Preeklampsinin, gebeliğin 20. gestasyonel haftasından sonra ortaya çıkan yeni başlayan hipertansiyon ve organ hasarı ile karakterize olan bir hastalık olduğu bilgisini veren Prof. Dr. Sibel Özler, “Preeklampsi genellikle erken doğum, artan fetal büyüme kısıtlaması ve solunum sıkıntısı sendromu, bronkopulmoner displazi, prematüre retinopatisi, nekrotizan enterokolit, nörogelişimsel gecikme ve fetal veya neonatal ölüm gibi olumsuz fetal sonuçlarla da ilişkilidir. Gelecekte annede kardiyovasküler, metabolik, serebrovasküler hastalıklar ve bu hastalıklardan dolayı erken ölüm riskinin artması görülebilir’’ ifadelerini kullandı.

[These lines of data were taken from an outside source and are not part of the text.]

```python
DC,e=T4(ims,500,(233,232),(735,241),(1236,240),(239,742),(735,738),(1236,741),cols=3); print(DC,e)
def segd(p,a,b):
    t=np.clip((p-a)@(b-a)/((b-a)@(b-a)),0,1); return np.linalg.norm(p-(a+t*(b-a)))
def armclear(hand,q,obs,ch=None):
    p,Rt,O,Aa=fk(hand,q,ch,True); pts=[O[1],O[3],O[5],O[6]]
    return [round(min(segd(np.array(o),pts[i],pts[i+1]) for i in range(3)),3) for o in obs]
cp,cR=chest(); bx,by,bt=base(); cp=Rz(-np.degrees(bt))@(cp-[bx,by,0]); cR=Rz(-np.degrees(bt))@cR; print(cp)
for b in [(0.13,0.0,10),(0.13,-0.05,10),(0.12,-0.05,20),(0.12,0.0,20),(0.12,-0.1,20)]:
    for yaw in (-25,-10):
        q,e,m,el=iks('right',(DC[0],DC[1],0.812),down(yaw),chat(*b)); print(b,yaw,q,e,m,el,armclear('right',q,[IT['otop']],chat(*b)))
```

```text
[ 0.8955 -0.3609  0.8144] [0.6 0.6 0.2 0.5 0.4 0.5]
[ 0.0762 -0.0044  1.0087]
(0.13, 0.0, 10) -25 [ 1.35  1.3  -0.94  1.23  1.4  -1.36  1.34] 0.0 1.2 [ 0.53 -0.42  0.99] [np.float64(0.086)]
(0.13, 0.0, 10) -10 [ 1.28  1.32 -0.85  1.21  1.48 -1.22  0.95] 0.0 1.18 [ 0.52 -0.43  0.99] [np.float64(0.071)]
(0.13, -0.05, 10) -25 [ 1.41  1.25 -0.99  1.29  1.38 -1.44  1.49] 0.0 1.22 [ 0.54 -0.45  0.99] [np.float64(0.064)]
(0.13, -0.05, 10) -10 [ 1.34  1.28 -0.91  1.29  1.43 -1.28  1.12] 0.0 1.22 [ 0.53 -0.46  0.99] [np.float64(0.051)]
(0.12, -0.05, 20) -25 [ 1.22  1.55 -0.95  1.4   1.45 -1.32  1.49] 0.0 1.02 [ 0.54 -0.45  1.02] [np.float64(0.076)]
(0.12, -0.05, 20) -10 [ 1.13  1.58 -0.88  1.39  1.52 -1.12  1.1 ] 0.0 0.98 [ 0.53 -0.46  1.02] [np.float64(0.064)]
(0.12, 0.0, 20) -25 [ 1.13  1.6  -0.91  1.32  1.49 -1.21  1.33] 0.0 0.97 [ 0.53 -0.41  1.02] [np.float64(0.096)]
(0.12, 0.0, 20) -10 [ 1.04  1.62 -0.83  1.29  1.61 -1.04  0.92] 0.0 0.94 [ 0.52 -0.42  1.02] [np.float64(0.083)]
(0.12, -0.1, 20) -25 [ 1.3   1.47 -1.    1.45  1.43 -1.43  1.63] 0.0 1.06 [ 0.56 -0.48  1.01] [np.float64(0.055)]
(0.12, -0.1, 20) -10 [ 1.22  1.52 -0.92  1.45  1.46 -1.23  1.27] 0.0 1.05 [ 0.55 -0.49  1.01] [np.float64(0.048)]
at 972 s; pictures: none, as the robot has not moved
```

“Preeklampsinin sonuçları uzun sürelidir”

Gebelik döneminde görülen bir komplikasyon olan preeklampsi, genel olarak gebelikle birlikte ortaya çıkan tansiyon yüksekliği ile giden bir sorundur. Preeklampsinin sonuçlarının uzun süreli olduğunu vurgulayan Perinatoloji Uzmanı Prof. Dr. Sibel Özler, “Yapılan çalışmalarda, preeklampsi sonrası kadınlarda damar hastalığı riski artmaktadır. Gebelikte preeklampsi geçiren annelerde serebrovasküler hastalık, kalp hastalığı, dislipidemi riski, iskemik kalp hastalığı, kardiyovasküler hastalıklarda artış olduğu gözlemlenmiştir” diye konuştu.

Prof. Dr. Sibel Özler, uzun dönemde de preeklampsi geçiren annelerden doğan çocuklarda ise dikkat eksikliği/hiperaktivite bozukluğu ve diyabetik hastalıkların görüldüğünü vurguladı. Hem anne adayı hem de bebeğin bu süreci en iyi şekilde atlatması için gerekli önlemlerin alınması gerektiğini vurgulayan Prof. Dr. Sibel Özler, şöyle devam etti:

“Her anne adayı düşük riskli gebedir. Hiçbir sorun yaşanmasa bile doğuma kadar hekim kontrolünde kalınmalıdır. Çünkü anne karnı kapalı bir kutu ve bu kapalı kutunun içi sürprizlerle dolu olabilir. Sağlıklı bir gebelik geçirmek için düzenli olarak kontrollere gidilmelidir. Düzenli kontrollerde gebelikteki olumsuz sonuçların oluşmasının engellenmesi için önlem alınmalıdır. Gebelikte ve doğum sonrası oluşan olumsuz gebelik durumlarının hem anne hem de bebek açısından kısa ve uzun dönemde oluşabilecek komplikasyonlar en aza indirilmeye çalışılmalıdır.”